| Kalkan v University of Rochester |
| 2007 NY Slip Op 51057(U) [15 Misc 3d 1139(A)] |
| Decided on March 29, 2007 |
| Sup Ct, Monroe County |
| Rosenbaum, J. |
| Published by New York State Law Reporting Bureau pursuant to Judiciary Law § 431. |
| This opinion is uncorrected and will not be published in the printed Official Reports. |
Meliha Kalkan and Zeynal Kalkan, Plaintiffs
against University of Rochester, Defendant |
Plaintiff and Defendant tried a medical malpractice case before this court. After the jury had deliberated for a period of time, the Jury came back with a question to the Court concerning how much of an award was appropriate in cases similar to the one at bar. After the Court instructed the jury, they continued their deliberations. As the jury continued to deliberate, but before it rendered a verdict, plaintiff and defendant entered into a high low agreement. The agreement, which was placed on the record, was as follows:
MR. WARD: Your Honor, in the period of time since
we last spoke with you, Mr. Murphy and I have come
to an agreement in terms of a high/low agreement for
this case. And the Agreement is a two hundred / six
hundred agreement; in other words, if the verdict is
less than two hundred, then the University of Rochester
will pay two hundred, and if the verdict is more than
six hundred, the University of Rochester will pay six
hundred, and if it falls between, we will pay whatever [*2]
the verdict is.
THE COURT: Is that your understanding, Mr. Murphy?
MR. MURPHY: Yes.
Shortly thereafter, the jury came back with a verdict of $475,000 for the plaintiff. Defendant thereafter moved to set aside the verdict. Plaintiff now moves to preclude Defendant from bringing his motion, asserting that a high/low stipulation placed on the record settles the matter and precludes Defendant from bringing a motion to set aside the verdict.
THE LAW:
New York "has long favored and encouraged the fashioning of stipulations as a means of expediting and simplifying the resolution of disputes". Mitchell v. New York Hospital, 61 NY2d 208, 215 (1984). Further, CPLR 2104 clearly states, "An agreement between...attorneys relating to any matter in an action, other than one made between counsel in open court, is not binding upon a party unless it is in a writing subscribed by him or his attorney or reduced to the form of an order and entered." (Emphasis added).

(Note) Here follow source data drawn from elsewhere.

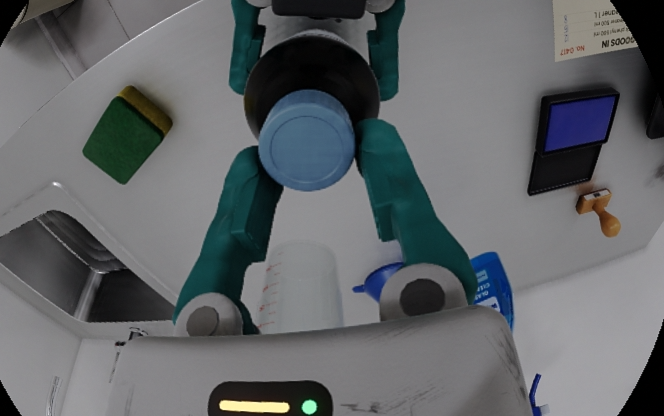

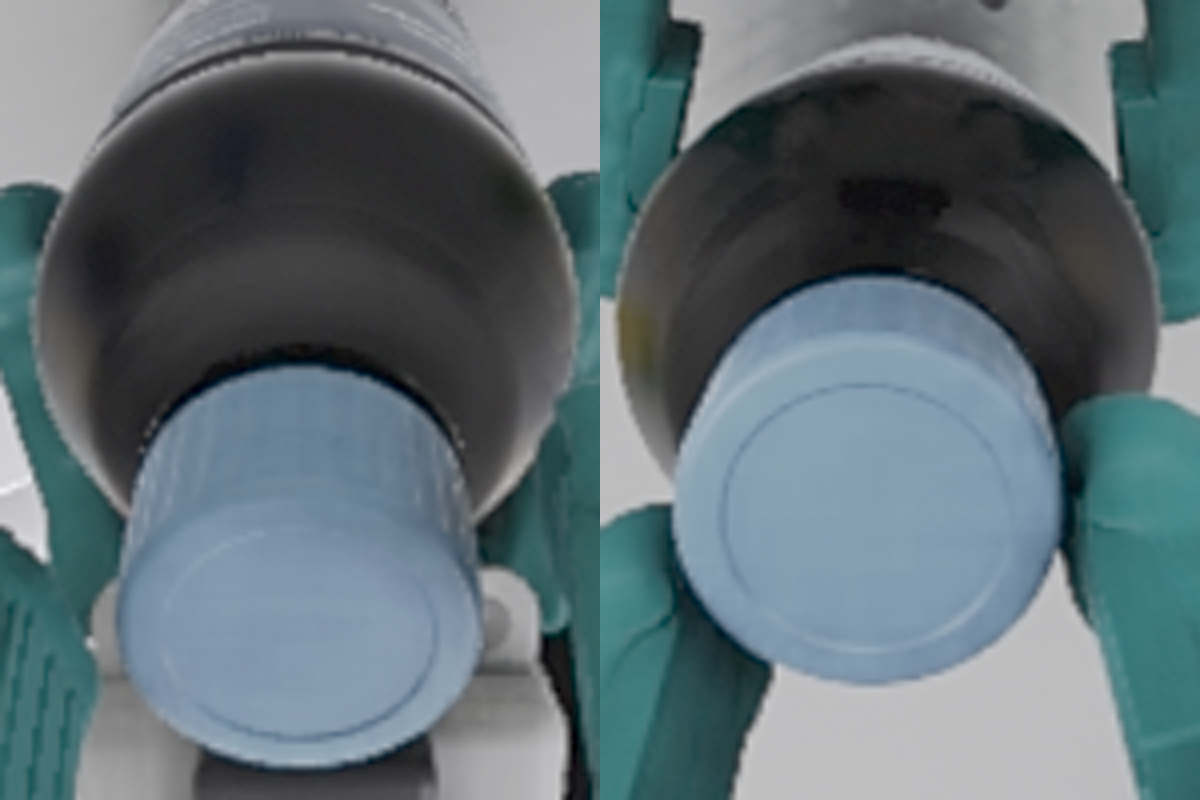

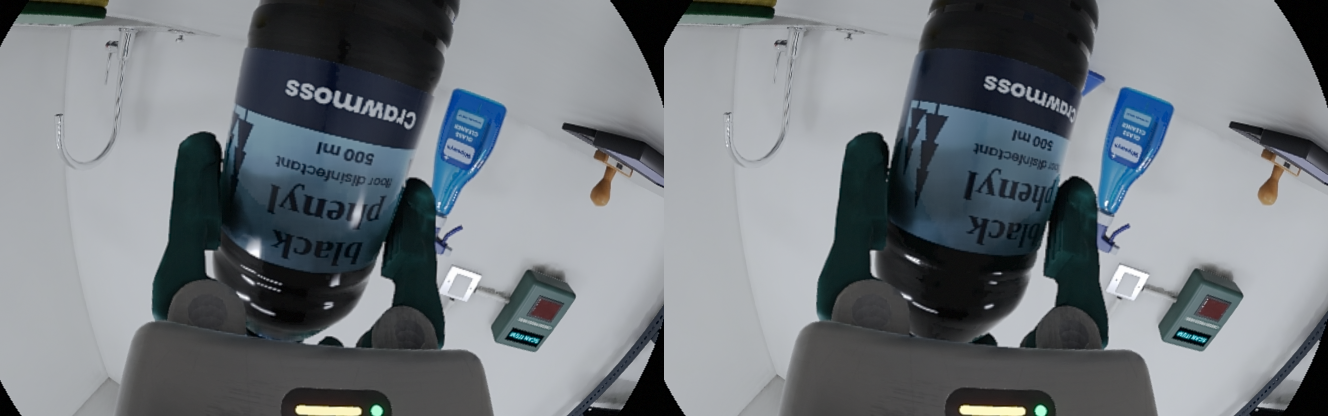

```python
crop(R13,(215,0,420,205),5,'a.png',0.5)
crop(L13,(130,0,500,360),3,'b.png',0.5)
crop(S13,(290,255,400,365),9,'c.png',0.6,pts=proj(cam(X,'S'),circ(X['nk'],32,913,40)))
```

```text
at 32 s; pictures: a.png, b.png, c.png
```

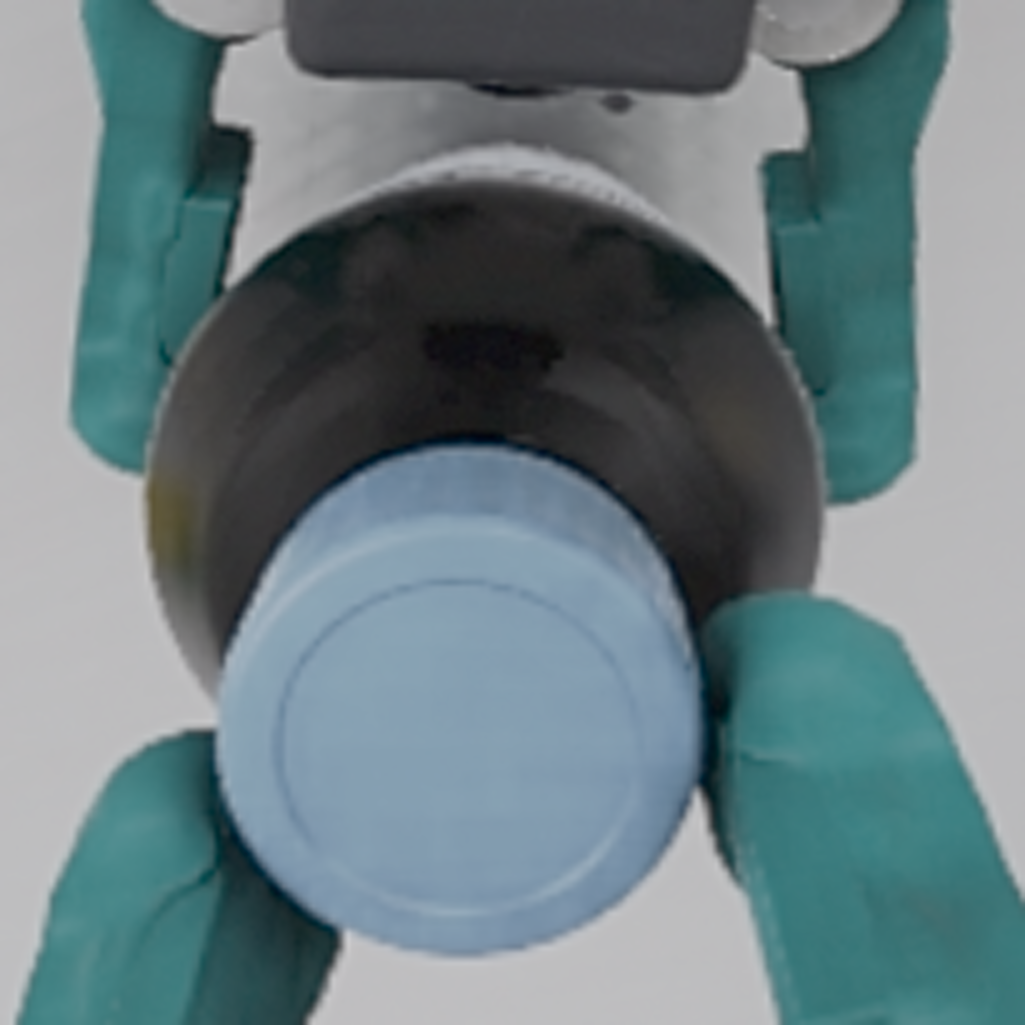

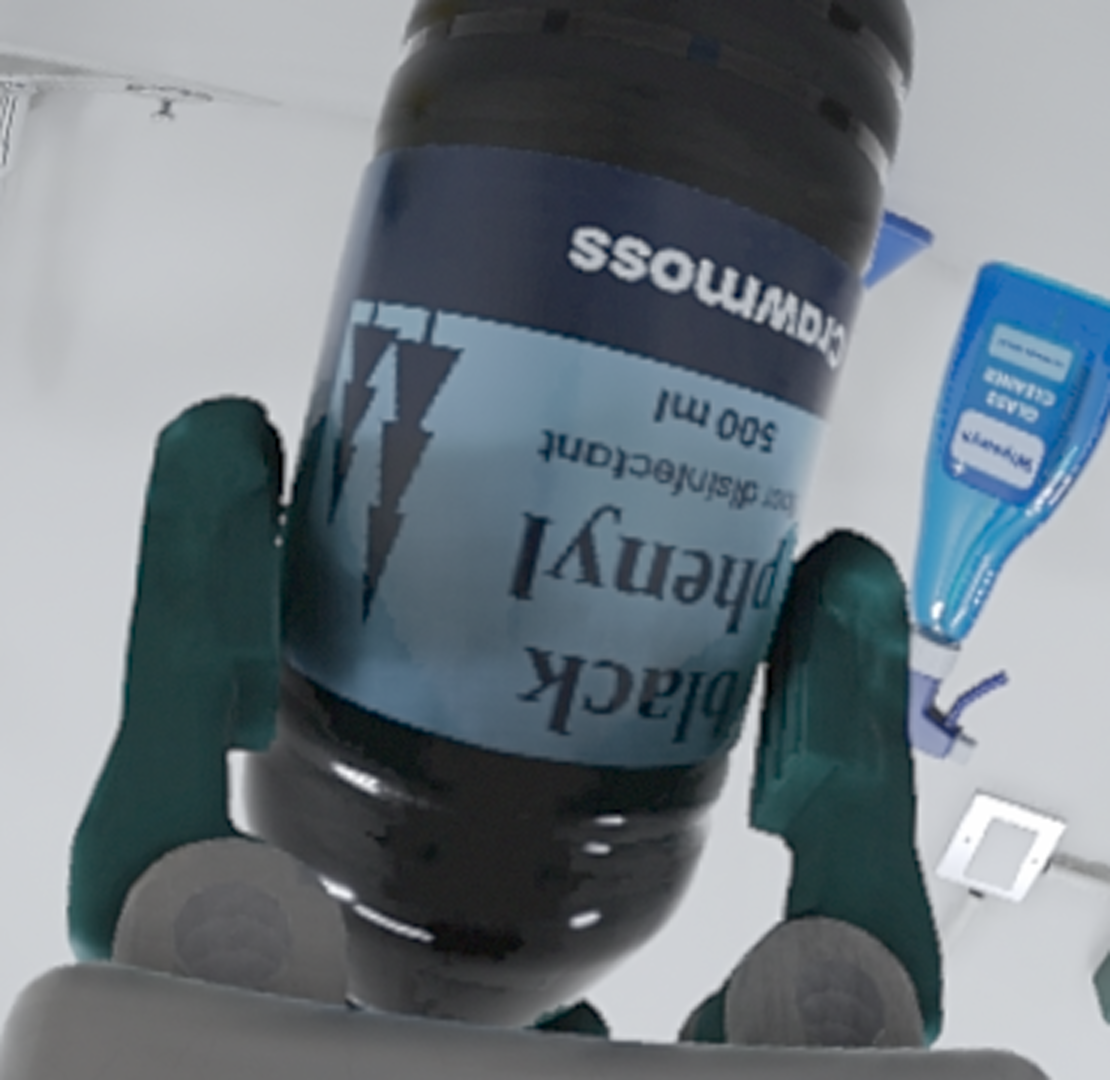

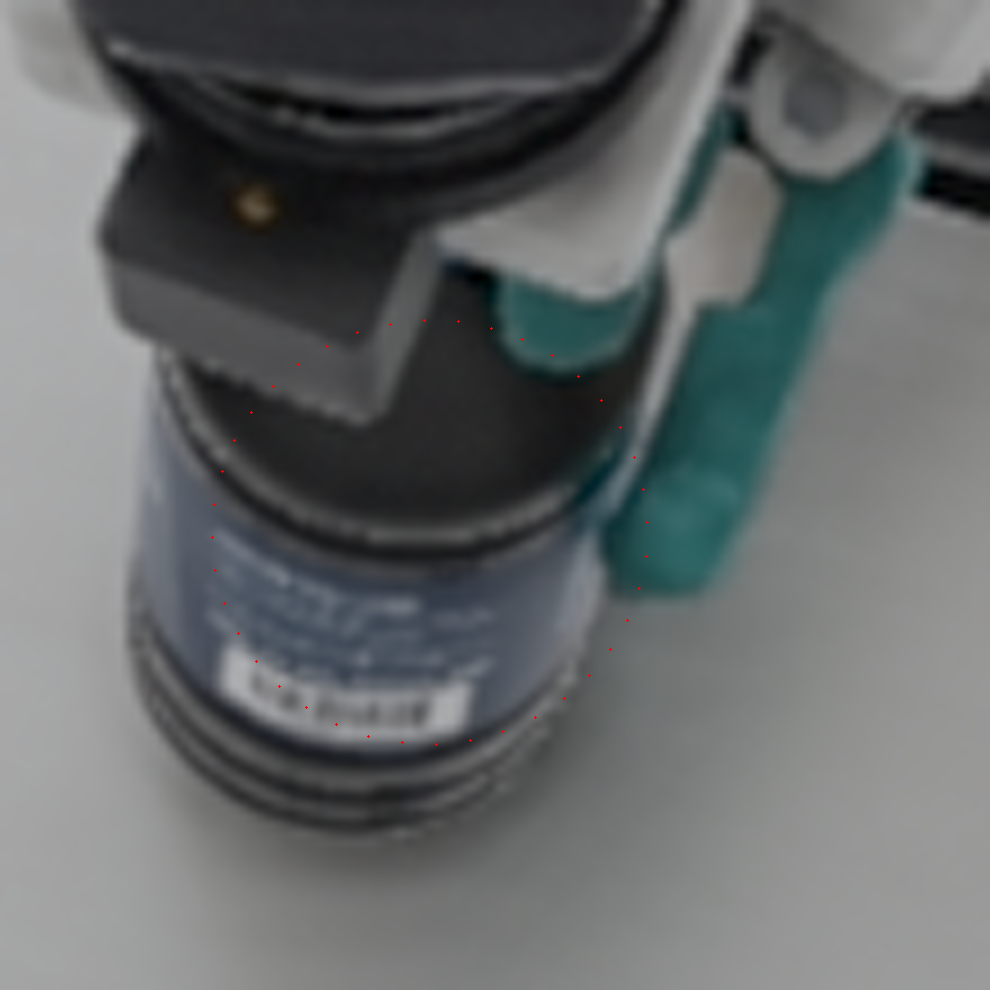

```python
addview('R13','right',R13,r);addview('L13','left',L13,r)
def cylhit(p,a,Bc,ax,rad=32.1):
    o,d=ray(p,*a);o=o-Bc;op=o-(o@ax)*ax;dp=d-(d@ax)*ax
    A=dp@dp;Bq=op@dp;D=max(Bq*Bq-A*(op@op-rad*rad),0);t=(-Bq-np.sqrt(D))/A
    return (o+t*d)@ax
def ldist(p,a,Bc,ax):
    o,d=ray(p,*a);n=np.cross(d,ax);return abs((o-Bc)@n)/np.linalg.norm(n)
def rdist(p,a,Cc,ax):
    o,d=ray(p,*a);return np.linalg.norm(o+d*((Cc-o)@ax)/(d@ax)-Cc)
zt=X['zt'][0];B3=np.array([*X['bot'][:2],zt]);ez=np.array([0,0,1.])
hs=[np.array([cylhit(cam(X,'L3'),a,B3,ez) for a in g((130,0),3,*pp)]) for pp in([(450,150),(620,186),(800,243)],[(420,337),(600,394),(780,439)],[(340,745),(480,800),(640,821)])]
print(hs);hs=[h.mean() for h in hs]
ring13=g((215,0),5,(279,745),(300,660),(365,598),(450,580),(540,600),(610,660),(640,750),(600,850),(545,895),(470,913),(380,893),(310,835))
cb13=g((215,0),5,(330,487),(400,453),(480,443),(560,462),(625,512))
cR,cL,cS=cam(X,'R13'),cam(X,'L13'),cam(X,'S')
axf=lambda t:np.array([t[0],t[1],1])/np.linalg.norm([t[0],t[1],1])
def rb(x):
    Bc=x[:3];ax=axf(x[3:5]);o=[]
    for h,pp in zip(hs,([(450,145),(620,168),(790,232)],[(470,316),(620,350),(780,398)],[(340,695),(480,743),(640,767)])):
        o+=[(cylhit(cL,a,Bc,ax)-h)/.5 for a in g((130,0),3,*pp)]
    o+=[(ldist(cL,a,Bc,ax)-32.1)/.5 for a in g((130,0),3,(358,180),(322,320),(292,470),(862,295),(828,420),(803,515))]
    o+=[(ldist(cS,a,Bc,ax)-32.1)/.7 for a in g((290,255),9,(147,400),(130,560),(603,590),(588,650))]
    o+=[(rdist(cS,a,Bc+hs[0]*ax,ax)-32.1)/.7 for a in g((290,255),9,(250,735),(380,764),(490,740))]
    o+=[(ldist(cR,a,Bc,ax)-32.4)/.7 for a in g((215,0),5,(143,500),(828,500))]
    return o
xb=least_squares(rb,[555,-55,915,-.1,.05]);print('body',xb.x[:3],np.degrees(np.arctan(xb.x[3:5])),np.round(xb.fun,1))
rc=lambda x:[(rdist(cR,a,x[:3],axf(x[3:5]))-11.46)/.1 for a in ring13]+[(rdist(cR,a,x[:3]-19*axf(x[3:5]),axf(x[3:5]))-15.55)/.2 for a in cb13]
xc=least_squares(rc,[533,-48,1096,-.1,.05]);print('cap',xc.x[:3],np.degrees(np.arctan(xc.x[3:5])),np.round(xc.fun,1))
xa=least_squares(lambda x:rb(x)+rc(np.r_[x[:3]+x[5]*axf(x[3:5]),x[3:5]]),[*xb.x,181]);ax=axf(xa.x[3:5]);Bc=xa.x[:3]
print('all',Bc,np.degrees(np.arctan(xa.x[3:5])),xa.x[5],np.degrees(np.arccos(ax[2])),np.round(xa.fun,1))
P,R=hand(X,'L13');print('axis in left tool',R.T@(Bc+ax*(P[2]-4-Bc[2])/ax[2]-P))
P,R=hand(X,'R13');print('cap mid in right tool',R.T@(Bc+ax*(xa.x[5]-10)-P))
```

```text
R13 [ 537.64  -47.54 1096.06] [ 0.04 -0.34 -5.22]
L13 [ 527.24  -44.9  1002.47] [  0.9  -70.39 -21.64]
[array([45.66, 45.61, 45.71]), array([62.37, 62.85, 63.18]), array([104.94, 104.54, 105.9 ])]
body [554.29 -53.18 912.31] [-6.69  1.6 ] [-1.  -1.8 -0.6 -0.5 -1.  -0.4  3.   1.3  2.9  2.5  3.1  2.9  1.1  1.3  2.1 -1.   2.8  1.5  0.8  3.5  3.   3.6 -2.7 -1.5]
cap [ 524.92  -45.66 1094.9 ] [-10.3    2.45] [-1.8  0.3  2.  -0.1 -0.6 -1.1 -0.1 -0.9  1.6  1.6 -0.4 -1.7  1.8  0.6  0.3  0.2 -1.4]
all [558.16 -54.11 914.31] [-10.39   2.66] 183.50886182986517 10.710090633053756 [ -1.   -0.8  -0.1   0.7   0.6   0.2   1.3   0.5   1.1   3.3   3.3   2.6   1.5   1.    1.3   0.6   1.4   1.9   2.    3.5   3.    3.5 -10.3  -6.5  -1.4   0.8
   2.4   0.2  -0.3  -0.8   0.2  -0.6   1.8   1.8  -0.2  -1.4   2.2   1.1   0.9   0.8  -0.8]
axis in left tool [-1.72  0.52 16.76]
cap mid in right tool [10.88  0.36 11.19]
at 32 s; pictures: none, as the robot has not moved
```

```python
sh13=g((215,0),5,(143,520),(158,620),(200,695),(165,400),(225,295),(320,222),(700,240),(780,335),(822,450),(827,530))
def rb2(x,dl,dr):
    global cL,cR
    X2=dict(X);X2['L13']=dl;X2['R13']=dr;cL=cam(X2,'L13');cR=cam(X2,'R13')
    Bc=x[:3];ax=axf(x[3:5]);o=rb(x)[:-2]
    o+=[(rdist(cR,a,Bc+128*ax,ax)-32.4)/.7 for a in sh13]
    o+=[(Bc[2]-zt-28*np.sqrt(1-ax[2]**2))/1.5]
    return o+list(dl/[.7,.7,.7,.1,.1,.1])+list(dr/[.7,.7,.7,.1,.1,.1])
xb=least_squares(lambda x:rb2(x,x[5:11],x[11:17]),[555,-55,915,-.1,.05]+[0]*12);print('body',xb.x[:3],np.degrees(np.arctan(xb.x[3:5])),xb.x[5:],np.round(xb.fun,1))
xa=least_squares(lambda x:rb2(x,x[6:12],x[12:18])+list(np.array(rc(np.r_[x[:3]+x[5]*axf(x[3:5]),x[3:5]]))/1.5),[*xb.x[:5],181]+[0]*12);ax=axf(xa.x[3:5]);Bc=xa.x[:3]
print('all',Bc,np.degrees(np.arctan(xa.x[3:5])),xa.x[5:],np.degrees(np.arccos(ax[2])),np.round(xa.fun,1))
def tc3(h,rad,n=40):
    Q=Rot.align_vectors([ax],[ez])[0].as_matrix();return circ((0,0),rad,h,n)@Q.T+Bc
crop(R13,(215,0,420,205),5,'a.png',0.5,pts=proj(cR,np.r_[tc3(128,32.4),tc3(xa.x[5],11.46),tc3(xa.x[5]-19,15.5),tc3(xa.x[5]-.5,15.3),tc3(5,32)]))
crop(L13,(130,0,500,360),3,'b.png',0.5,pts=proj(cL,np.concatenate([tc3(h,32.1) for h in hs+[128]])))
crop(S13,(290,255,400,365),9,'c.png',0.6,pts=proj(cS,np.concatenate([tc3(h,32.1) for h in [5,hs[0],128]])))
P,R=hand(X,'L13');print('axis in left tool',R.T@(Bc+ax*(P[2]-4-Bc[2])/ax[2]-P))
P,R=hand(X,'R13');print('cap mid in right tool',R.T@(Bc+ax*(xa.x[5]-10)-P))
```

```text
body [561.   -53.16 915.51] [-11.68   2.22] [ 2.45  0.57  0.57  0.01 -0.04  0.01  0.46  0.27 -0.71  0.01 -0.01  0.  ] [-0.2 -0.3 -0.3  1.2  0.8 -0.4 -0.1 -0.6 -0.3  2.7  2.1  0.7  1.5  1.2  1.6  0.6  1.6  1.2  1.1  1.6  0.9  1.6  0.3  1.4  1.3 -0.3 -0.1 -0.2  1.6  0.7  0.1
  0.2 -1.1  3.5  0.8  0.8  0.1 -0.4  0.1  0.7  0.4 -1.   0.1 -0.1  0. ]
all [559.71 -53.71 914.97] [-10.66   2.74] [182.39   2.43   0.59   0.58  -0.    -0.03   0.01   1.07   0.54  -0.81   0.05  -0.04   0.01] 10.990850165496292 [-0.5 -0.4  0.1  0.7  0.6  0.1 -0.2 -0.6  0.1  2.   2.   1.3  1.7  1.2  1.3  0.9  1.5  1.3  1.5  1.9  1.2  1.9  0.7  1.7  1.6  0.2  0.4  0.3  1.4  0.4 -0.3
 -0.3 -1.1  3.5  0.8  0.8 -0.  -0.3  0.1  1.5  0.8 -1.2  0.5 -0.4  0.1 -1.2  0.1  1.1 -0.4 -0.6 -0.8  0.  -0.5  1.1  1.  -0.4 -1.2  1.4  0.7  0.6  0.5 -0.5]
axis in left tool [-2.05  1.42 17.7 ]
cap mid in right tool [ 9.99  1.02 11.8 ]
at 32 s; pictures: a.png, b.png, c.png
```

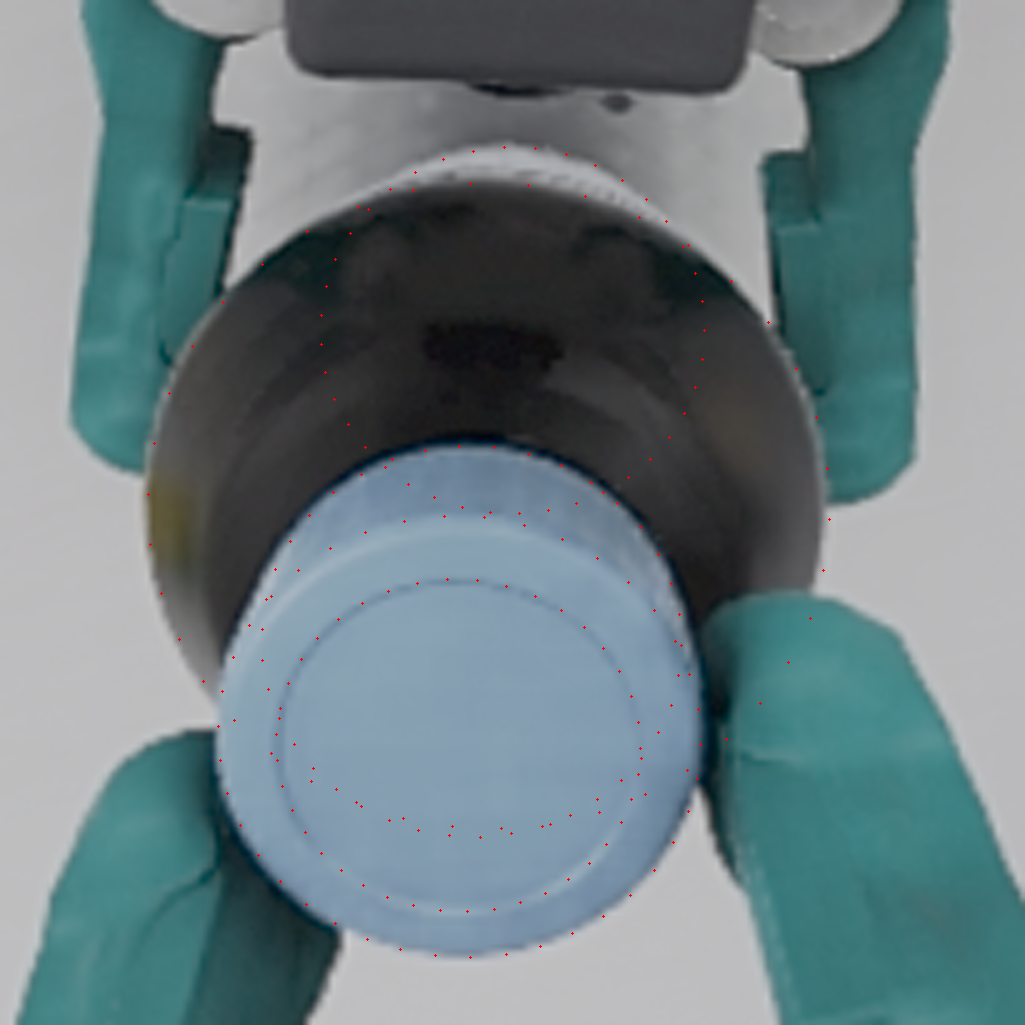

An agreement between parties or their attorneys in open court, on the record, is binding.
Here, clearly Defendant sought a high/low agreement only after its attorney had heard the jury's question relative to the amount they could award in an action such as the one they had just heard over the period of nearly two weeks. Defendant argues in its affirmation, however, that a stipulation's terms must be definite and concrete. Defendant further argues that a court will not read terms into the stipulation that do not exist, although Defendant offers no citation to this proposition. This Court agrees that stipulations of settlement "must be construed in accordance with contract interpretation principles." Ochal v. Television Technology Corp., 26 AD3d 575, 576 (3rd Dept. 2006). The Court asserts that the stipulation followed proper contract interpretation principles as it was placed on the record in open court, specified the terms of the agreement and there was a meeting of the minds of both parties.
It is further patently obvious that Defendant offered a high/low agreement only after it heard the jury inquiring about the size of an award that the jury might [*3]deliver. That is no more an inference than in Defendant's stipulation on the record where it offered a high/low of a "two hundred/six hundred agreement." The Court, Plaintiffs and Defendant clearly understood that Defendant was speaking of a two hundred thousand dollar/six hundred thousand dollar agreement, not a two hundred dollar/six hundred dollar agreement (emphasis added). No further specificity needed to be made, nor did Defendant raise this as a possible issue. The stipulation therefore satisfied contract principles. Ochal, Supra.
It is held that a court is "bound to enforce a stipulation even if, with hindsight, it causes an unfavorable result upon either of the parties." Nishman v. DeMarco, 76 AD2d 360 (2nd Dept. 1981). Therefore, even in cases where a jury may render an unfavorable verdict, the court must look to the stipulation. To render a decision otherwise, would compromise the effect or interest parties might otherwise have in entering into high/low agreements. An "open court" stipulation affirms that strict enforcement be required, as it "serves the interest of efficient dispute resolution (and also) is essential to the management of court clanders and integrity of the litigation process." Hallock v. NY, 64 NY2d 224, 230 (1984). Further, only where there is cause sufficient to invalidate a contract, such as fraud, collusion, mistake or accident, will a party be relieved from the consequences of a stipulation made during litigation. Matter of Frutinger, 29 NY2d 143, 149-150 (1971). That simply is not the case here.
The stipulated settlement of damages also means that the Court does not reach the question of setting aside the jury verdict. McDonnell v. Tello, 8 Misc 3d 1003A (Westchester Co. 2005).
Plaintiff's motion is granted and Defendant's motion is denied.